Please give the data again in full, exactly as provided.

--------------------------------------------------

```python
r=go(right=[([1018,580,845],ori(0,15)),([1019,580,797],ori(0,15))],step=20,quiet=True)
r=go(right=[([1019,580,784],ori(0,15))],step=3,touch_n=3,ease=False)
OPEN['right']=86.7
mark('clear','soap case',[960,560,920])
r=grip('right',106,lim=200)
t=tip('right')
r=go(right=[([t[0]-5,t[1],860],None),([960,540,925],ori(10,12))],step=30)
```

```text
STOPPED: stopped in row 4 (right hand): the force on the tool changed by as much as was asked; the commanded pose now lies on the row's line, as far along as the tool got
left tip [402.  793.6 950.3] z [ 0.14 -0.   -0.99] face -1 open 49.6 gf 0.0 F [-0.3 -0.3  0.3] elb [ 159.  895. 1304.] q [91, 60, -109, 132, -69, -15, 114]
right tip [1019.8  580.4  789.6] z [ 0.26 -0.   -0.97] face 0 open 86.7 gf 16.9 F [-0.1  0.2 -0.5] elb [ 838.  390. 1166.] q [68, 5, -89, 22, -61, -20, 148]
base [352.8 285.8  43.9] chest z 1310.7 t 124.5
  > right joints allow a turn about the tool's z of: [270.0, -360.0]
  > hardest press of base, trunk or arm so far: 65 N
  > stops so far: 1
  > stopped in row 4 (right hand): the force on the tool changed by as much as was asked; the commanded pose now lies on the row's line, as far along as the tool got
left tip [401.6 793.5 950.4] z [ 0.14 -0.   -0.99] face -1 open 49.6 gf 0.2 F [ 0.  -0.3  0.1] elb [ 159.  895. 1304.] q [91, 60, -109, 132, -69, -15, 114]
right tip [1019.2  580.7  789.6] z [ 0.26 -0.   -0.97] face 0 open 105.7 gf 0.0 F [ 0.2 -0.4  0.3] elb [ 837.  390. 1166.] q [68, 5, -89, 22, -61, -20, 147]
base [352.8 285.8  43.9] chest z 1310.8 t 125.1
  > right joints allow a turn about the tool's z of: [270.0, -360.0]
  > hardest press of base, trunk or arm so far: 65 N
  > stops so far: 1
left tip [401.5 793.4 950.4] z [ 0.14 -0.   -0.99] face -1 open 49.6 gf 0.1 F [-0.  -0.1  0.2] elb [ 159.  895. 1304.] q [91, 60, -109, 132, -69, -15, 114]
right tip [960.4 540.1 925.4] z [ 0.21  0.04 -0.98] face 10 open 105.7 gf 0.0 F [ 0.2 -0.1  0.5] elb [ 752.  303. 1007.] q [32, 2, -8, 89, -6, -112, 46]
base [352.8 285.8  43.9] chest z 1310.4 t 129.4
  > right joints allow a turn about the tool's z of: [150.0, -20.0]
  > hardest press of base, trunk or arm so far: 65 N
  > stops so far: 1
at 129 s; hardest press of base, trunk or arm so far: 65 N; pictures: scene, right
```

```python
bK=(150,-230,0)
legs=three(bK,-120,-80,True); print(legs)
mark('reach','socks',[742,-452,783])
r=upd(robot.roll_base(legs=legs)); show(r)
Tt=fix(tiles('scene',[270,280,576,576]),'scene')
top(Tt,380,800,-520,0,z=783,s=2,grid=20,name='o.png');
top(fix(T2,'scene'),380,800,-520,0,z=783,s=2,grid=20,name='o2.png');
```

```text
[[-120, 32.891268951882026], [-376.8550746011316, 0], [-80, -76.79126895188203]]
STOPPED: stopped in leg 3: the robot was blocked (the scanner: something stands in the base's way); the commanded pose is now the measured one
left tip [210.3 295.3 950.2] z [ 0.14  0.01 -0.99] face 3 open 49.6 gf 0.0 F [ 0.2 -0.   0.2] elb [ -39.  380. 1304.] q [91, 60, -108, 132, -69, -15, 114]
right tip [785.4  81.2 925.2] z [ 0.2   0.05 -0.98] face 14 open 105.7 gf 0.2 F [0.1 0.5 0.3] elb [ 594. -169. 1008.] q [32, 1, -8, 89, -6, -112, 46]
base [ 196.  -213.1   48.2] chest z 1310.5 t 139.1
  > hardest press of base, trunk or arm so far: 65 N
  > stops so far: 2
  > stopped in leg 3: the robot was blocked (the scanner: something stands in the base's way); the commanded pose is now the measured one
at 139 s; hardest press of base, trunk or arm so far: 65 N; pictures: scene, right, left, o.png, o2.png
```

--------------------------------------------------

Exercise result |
```python
r=go(right=[([1018,580,845],ori(0,15)),([1019,580,797],ori(0,15))],step=20,quiet=True)
r=go(right=[([1019,580,784],ori(0,15))],step=3,touch_n=3,ease=False)
OPEN['right']=86.7
mark('clear','soap case',[960,560,920])
r=grip('right',106,lim=200)
t=tip('right')
r=go(right=[([t[0]-5,t[1],860],None),([960,540,925],ori(10,12))],step=30)
```

```text
STOPPED: stopped in row 4 (right hand): the force on the tool changed by as much as was asked; the commanded pose now lies on the row's line, as far along as the tool got
left tip [402.  793.6 950.3] z [ 0.14 -0.   -0.99] face -1 open 49.6 gf 0.0 F [-0.3 -0.3  0.3] elb [ 159.  895. 1304.] q [91, 60, -109, 132, -69, -15, 114]
right tip [1019.8  580.4  789.6] z [ 0.26 -0.   -0.97] face 0 open 86.7 gf 16.9 F [-0.1  0.2 -0.5] elb [ 838.  390. 1166.] q [68, 5, -89, 22, -61, -20, 148]
base [352.8 285.8  43.9] chest z 1310.7 t 124.5
  > right joints allow a turn about the tool's z of: [270.0, -360.0]
  > hardest press of base, trunk or arm so far: 65 N
  > stops so far: 1
  > stopped in row 4 (right hand): the force on the tool changed by as much as was asked; the commanded pose now lies on the row's line, as far along as the tool got
left tip [401.6 793.5 950.4] z [ 0.14 -0.   -0.99] face -1 open 49.6 gf 0.2 F [ 0.  -0.3  0.1] elb [ 159.  895. 1304.] q [91, 60, -109, 132, -69, -15, 114]
right tip [1019.2  580.7  789.6] z [ 0.26 -0.   -0.97] face 0 open 105.7 gf 0.0 F [ 0.2 -0.4  0.3] elb [ 837.  390. 1166.] q [68, 5, -89, 22, -61, -20, 147]
base [352.8 285.8  43.9] chest z 1310.8 t 125.1
  > right joints allow a turn about the tool's z of: [270.0, -360.0]
  > hardest press of base, trunk or arm so far: 65 N
  > stops so far: 1
left tip [401.5 793.4 950.4] z [ 0.14 -0.   -0.99] face -1 open 49.6 gf 0.1 F [-0.  -0.1  0.2] elb [ 159.  895. 1304.] q [91, 60, -109, 132, -69, -15, 114]
right tip [960.4 540.1 925.4] z [ 0.21  0.04 -0.98] face 10 open 105.7 gf 0.0 F [ 0.2 -0.1  0.5] elb [ 752.  303. 1007.] q [32, 2, -8, 89, -6, -112, 46]
base [352.8 285.8  43.9] chest z 1310.4 t 129.4
  > right joints allow a turn about the tool's z of: [150.0, -20.0]
  > hardest press of base, trunk or arm so far: 65 N
  > stops so far: 1
at 129 s; hardest press of base, trunk or arm so far: 65 N; pictures: scene, right
```

```python
bK=(150,-230,0)
legs=three(bK,-120,-80,True); print(legs)
mark('reach','socks',[742,-452,783])
r=upd(robot.roll_base(legs=legs)); show(r)
Tt=fix(tiles('scene',[270,280,576,576]),'scene')
top(Tt,380,800,-520,0,z=783,s=2,grid=20,name='o.png');
top(fix(T2,'scene'),380,800,-520,0,z=783,s=2,grid=20,name='o2.png');
```

```text
[[-120, 32.891268951882026], [-376.8550746011316, 0], [-80, -76.79126895188203]]
STOPPED: stopped in leg 3: the robot was blocked (the scanner: something stands in the base's way); the commanded pose is now the measured one
left tip [210.3 295.3 950.2] z [ 0.14  0.01 -0.99] face 3 open 49.6 gf 0.0 F [ 0.2 -0.   0.2] elb [ -39.  380. 1304.] q [91, 60, -108, 132, -69, -15, 114]
right tip [785.4  81.2 925.2] z [ 0.2   0.05 -0.98] face 14 open 105.7 gf 0.2 F [0.1 0.5 0.3] elb [ 594. -169. 1008.] q [32, 1, -8, 89, -6, -112, 46]
base [ 196.  -213.1   48.2] chest z 1310.5 t 139.1
  > hardest press of base, trunk or arm so far: 65 N
  > stops so far: 2
  > stopped in leg 3: the robot was blocked (the scanner: something stands in the base's way); the commanded pose is now the measured one
at 139 s; hardest press of base, trunk or arm so far: 65 N; pictures: scene, right, left, o.png, o2.png
```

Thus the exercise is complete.